Beyond the issue of censorship, the practical problems for an effective system are immense. As an example, is it feasible that every website in the world will adopt a compatible age rating system? Of course not – so any possible filter would work on a white-list basis: approved sites would be passed back to surfers, unrated sites would simply be blocked. Blam, there goes 99% of the web. But let’s assume a slightly brighter system; that in addition to a white-list, internet service providers use smart filtering for unrated sites – as some organisations do today – doing a quick text search to see if banned topics or terms pop up.

Well, how smart is smart? When I first wrote about filtering software more than a decade ago one amusing hiccup present in a couple of commercial programs was a block imposed on scientific sites offering tips on ‘naked eye’ astronomical observations. I talked to a secondary school science teacher earlier this year and his filtered network still blocks him from picking up sites like that. Some progress, eh? In fact, the county-wide filtering his school works through gives access to just 11 white-listed domains. Eleven from a hundred million. I’m sure a national system might push that total. Who knows, the ‘good’ internet might total maybe 3 or 4% of the whole?

Burnham’s supporters will say that compulsion for adults is not an issue – that simply isn’t true. I refer them back to his ‘There is content that should just not be available’ comment. The only solution that will deliver the ‘safe’ web for kids is a national white-list adopted by all ISPs. Even a looser system relying on a white-list for under-18s plus the current Cleanfeed model for over-18s will require some kind of authenticated adult login – finally a use for Burnham’s beloved ID cards, eh?

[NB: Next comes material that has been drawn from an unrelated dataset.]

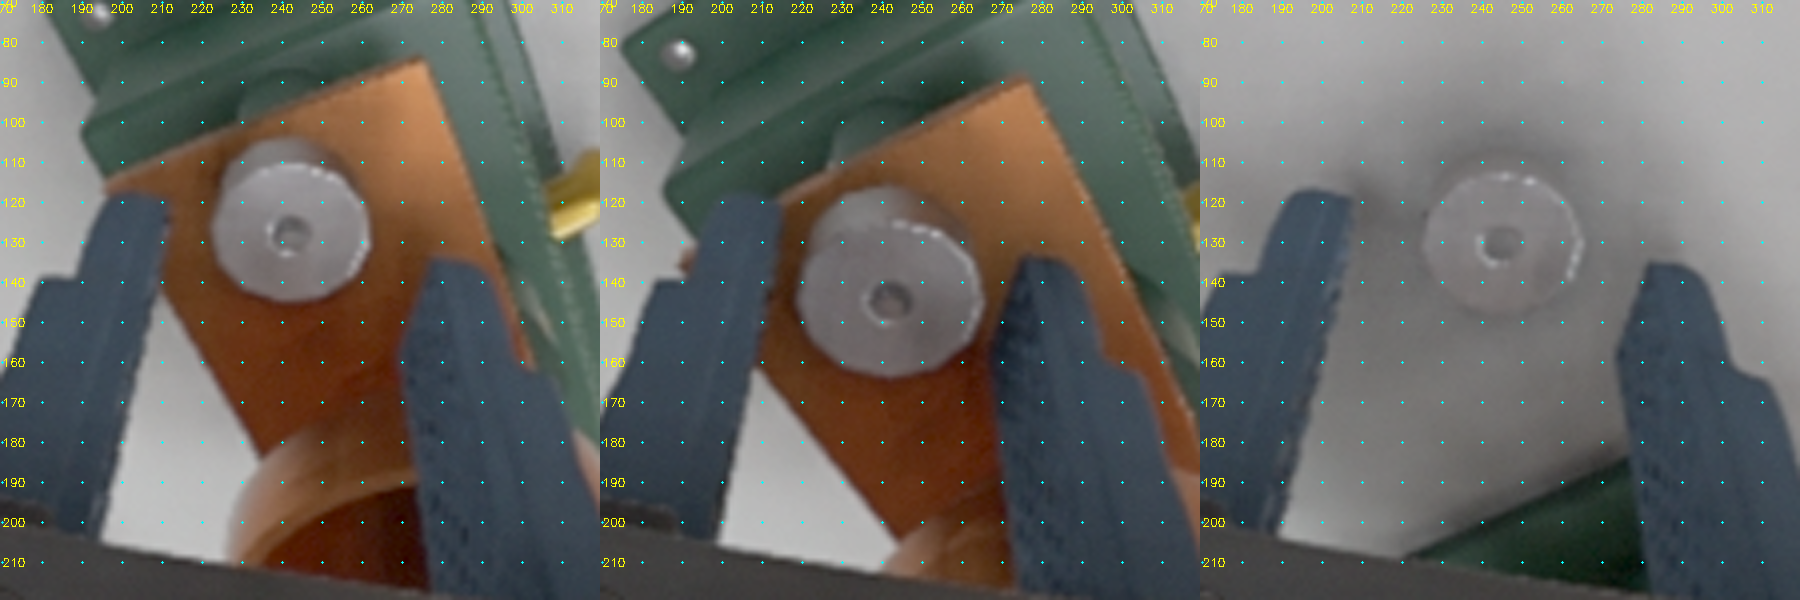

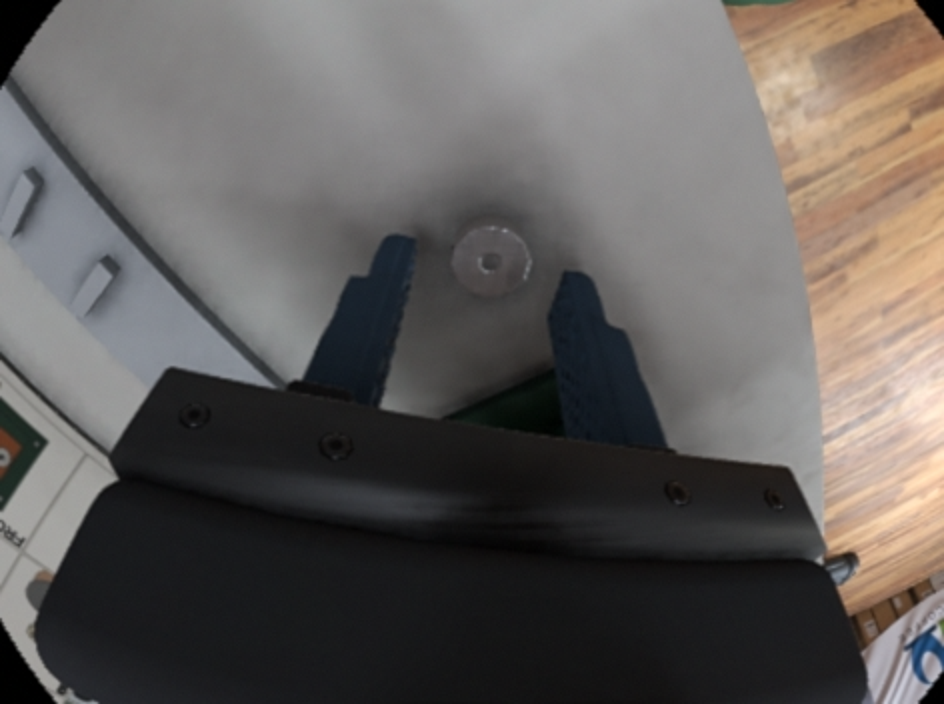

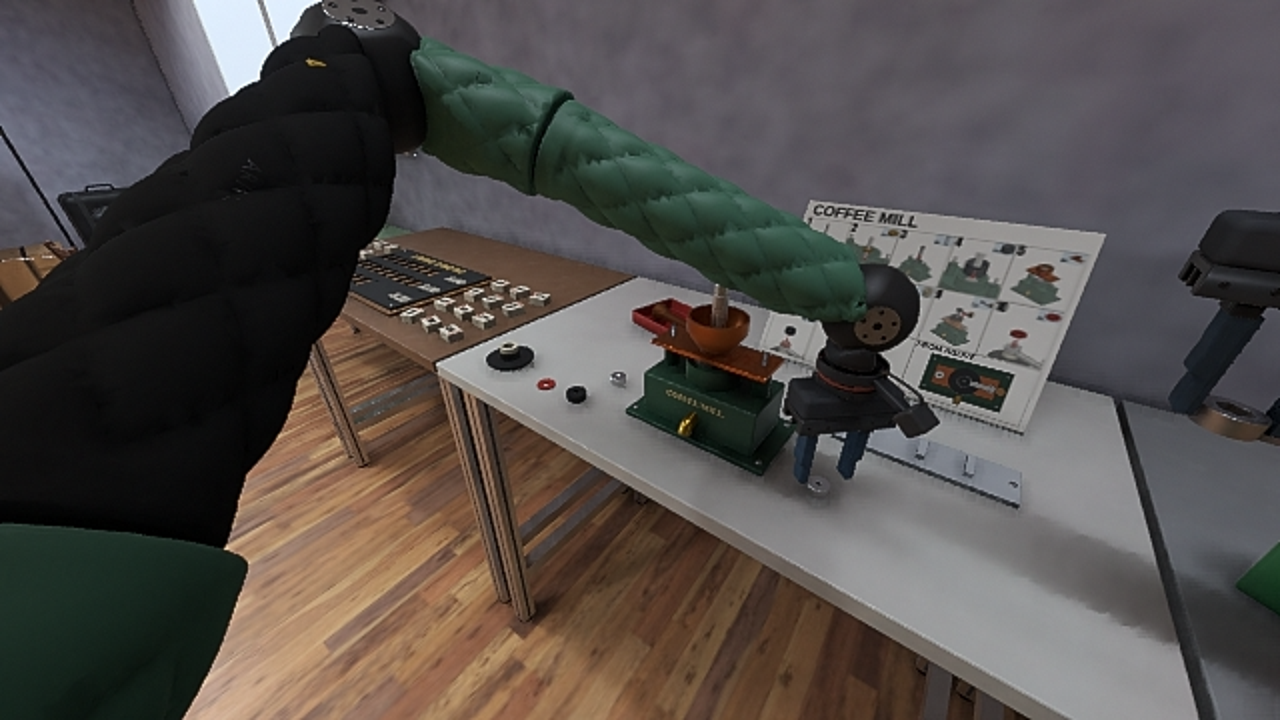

Don’t think that’s far-fetched either – an authenticated login for all internet users was mooted in the European Parliament 10 years ago, and keeps popping back. Similarly in the US influential thinktanks are pushing the idea of a ‘hardened’ internet, secured by, among other things, ‘in-person’ identification at login. When Obama takes office he’ll find this report on his desk. Fancy swiping your ID card past a government-mandated RFID reader to get online?

I’m hoping not, although it’s astonishing how many people seem to want these kinds of controls. The usual cries of ‘paranoia’ will greet this – they’re dwindling though. We now know our internet access is censored using the IWF/Cleanfeed solution – however ineffectual that may be. We also know our government sees free speech online as dangerous – it’s told us so, and promises a new ‘anti-defamation’ consultation paper in the new year to deal with unruly blogs. And we know that certain politically difficult content – and that what’s the beheadings are, Andy, like it or not – is destined for blocking. Finally, we know the supine mainstream media will accept the government line unless forced to challenge it by weight of numbers. And we can also guess that they see the continuing rise of user-generated content as a threat to their own position – and they’re right to think that.

Burnham is no fool – some say Labour simply doesn’t understand the internet, but no, it understand aspects of it only too well. As he says, ‘If you look back at the people who created the internet they talked very deliberately about creating a space that governments couldn’t reach’. Well maybe not those who created it, but certainly those who came soon after. And that really bothers you, doesn’t it, Andy? Tough.

2009 will be the year of the War on t’Internet, folks. Pick a side, and stand by your mouse.